鯛の模様のダイナミックな配置が目を引く、芹沢の代表作の一つ『鯛泳ぐ文着物』。
「一般的に“型絵染”は、図案を描く絵師、型を彫る彫師、布を染める染師といった分業制でつくられますが、芹沢は図案から型紙彫り、染めまでを一貫して手掛けました。そのため、作品からは芹沢のオリジナリティを強く感じることができます」(学芸員・堀咲さん)
独創的な文様と、晴れやかでありつつ落ち着きも感じられる配色、余白まで考え尽くされた模様の配置など、新しさと懐かしさが同居した作品の数々を楽しむことができる空間です。

美術館の吹き抜けになったロビーの天井にあるステンドグラス。
芹沢最晩年のステンドグラス図案になった炎と蓮、縄文様、山並文様を使いデザインされている。
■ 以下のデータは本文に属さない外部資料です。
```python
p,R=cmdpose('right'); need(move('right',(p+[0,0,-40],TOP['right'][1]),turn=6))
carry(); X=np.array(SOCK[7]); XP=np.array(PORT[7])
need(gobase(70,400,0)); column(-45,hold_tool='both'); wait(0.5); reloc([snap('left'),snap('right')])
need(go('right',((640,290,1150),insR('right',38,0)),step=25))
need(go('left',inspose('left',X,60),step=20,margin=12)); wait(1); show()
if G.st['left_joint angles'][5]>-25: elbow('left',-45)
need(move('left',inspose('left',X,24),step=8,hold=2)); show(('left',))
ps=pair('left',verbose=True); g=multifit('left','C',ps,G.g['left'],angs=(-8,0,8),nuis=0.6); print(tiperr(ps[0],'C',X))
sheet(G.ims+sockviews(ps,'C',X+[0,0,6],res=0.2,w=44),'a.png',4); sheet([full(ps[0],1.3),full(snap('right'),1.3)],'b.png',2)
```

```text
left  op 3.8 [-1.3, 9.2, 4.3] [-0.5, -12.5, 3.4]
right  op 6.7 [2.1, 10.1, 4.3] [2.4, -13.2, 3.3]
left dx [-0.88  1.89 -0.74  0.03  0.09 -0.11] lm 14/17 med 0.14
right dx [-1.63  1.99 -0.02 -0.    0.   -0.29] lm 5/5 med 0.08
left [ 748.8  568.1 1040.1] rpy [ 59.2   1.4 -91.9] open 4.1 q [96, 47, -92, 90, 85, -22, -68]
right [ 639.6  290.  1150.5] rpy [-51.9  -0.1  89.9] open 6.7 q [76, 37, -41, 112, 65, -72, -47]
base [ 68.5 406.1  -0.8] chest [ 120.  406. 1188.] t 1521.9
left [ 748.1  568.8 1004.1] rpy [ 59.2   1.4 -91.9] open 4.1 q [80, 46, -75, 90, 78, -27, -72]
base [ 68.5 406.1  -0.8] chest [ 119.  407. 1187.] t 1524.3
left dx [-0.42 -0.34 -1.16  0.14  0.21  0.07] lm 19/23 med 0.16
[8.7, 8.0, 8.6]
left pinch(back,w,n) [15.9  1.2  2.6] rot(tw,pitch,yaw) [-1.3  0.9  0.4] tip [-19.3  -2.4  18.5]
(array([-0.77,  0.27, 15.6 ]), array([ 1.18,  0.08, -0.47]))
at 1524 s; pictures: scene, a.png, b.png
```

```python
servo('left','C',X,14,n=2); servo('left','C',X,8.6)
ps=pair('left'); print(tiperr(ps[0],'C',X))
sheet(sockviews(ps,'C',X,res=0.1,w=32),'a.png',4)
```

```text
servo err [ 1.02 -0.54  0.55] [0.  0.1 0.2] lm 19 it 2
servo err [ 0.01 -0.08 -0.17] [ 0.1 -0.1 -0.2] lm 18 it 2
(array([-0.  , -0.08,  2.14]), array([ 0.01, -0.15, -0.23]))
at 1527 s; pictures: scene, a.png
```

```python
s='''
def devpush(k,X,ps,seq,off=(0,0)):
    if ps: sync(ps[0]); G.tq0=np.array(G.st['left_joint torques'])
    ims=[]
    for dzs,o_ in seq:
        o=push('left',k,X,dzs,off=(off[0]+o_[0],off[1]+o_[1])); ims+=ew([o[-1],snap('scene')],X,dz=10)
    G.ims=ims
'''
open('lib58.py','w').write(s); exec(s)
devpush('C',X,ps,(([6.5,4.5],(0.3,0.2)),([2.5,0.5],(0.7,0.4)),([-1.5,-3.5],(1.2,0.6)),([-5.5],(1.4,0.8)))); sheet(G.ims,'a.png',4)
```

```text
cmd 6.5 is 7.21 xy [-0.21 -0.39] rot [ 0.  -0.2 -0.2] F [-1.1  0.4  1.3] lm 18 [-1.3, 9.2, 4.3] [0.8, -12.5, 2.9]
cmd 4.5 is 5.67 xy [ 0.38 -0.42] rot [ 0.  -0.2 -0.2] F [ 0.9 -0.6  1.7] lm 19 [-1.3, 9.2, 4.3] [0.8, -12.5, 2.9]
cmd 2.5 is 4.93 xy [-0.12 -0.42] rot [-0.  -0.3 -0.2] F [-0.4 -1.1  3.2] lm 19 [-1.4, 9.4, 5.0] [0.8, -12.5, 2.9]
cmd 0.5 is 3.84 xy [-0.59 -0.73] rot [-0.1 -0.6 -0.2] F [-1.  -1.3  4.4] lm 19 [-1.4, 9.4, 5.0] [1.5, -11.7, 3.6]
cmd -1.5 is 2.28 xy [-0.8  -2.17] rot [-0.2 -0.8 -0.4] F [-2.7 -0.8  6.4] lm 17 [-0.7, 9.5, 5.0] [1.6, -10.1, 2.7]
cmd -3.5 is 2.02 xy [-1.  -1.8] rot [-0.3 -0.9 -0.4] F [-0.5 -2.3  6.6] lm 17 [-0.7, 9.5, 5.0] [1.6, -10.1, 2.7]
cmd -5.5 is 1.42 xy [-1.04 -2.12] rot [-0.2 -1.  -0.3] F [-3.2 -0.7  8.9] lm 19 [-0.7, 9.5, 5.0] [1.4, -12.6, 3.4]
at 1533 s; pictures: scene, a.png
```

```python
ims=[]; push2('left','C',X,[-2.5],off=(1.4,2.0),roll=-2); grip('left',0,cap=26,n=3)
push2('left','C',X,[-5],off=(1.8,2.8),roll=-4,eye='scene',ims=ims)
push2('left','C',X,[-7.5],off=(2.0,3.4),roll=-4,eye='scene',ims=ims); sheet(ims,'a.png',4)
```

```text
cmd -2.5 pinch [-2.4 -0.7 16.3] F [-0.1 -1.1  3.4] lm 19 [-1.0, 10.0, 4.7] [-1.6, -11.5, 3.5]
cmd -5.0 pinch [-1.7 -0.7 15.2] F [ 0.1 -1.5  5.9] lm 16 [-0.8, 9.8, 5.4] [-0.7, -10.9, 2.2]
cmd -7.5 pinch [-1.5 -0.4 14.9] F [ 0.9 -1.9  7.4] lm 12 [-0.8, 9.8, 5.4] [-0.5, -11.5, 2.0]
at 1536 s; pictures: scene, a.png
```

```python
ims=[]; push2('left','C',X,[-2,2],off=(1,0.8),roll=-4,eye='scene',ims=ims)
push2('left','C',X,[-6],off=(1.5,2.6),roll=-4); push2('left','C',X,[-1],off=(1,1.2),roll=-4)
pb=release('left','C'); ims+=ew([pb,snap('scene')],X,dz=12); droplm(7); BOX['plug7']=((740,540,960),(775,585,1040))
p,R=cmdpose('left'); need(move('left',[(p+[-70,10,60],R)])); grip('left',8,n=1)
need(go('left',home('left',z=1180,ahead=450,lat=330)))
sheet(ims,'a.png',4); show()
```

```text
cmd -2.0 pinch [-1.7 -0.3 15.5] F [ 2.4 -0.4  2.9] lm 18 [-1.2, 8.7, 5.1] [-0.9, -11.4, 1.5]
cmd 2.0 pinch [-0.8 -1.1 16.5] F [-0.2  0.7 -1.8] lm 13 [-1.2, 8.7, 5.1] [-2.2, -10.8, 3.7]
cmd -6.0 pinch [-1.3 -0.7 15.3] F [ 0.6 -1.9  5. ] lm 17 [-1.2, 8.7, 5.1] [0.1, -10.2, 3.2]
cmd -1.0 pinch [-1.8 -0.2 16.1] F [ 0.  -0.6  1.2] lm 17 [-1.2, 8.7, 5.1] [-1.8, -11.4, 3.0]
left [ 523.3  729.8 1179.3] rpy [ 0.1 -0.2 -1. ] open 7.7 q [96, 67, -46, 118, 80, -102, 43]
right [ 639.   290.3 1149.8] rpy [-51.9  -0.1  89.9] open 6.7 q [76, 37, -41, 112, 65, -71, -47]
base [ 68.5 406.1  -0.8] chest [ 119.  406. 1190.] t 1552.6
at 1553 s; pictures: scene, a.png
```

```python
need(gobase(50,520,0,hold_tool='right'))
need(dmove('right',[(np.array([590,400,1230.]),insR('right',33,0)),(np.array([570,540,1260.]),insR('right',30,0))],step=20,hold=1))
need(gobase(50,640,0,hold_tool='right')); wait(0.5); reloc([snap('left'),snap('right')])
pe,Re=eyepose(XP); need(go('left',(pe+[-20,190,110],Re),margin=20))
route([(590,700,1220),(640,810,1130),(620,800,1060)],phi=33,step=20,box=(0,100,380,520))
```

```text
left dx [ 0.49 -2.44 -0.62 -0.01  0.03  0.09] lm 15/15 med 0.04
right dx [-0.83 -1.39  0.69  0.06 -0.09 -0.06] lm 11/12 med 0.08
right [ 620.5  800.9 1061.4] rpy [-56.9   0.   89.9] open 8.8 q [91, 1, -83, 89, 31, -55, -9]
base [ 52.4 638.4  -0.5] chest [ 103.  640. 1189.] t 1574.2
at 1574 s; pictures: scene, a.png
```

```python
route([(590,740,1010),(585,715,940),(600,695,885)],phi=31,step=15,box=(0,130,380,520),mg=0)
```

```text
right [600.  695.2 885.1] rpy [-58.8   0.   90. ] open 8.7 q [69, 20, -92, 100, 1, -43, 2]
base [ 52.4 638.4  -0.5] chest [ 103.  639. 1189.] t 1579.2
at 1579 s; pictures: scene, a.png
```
1946年からおよそ40年間つくられた『型染カレンダー』。和紙に 型紙を用いて顔料などで模様を染める技法は芹沢が創案したもの。
カレンダーは、アメリカ占領下に米軍将校の 妻らからの強い要望で考案されたといわれる。
ほかにも型絵染によるタイトル文字や装画、和紙の質感を生かしたあしらいなど、装幀や日常品も多く手掛けた。
芹沢作品を所蔵する美術館は、彼の存命中に静岡に建てられました。しかし、芹沢が晩年「仙台にも陳列館を」と言い残したことを受け、1989年、東北福祉大学に芹沢銈介美術工芸館を開設。
民藝の精神を伝え、生きた学びに昇華するこの場は、「行学一如」(学問研究と実践実行は全く一体であること)の理念を掲げる同大学らしいといえるでしょう。
「1930年代、若き日の芹沢は東北の窯場を訪ねて焼き物を主題に作品を制作したり、青森で小絵馬を収集したりしていました。東北の風土や文化に、ひときわ愛着を抱いていたのです」

芹沢の暖簾は、ワンポイントの模様とその絶妙な配置が特徴。
日常の中にある美しさをみつめ、感性を育てる
芹沢銈介美術工芸館は一般開放されているため、オープン以来、全国から多くの人が来館し、人間国宝の手による作品や彼のコレクションに親しんでいます。また、第一級の作品に触れることは、学生の感性教育にも役立っていると堀さんは指摘します。
「目の前のものを丁寧に観察し、わずかな変化を感じ取る感性は、福祉に携わる人にとって欠かせないものです。相手が人か美術品かの違いはあっても、本物の美術品がもつ美しさや質感に触れることで、物事の微細な変化に気付く感性が養われるのだと思います。一部の展示室には、学生が作品を眺めながらゆっくり過ごせるよう、机と椅子も置いており、読書などをする学生の姿もみられます。作品の美に触れ、この空間に身を置いた経験が、少し先の未来、学生の心の中で何かを咲かせてくれることを願っています」

芹沢によるガラス絵。ガラスの裏面から絵具を重ねて描いていくため、鮮やかな色彩も相まって奥行が感じられる。
前回までの博物館ご紹介の記事はこちら
○ 楽器ミュージアム(武蔵野音楽大学)
○ 「食と農」の博物館(東京農業大学)
○ 恐竜学博物館(岡山理科大学)
○ 大阪青山歴史文学博物館(大阪青山大学)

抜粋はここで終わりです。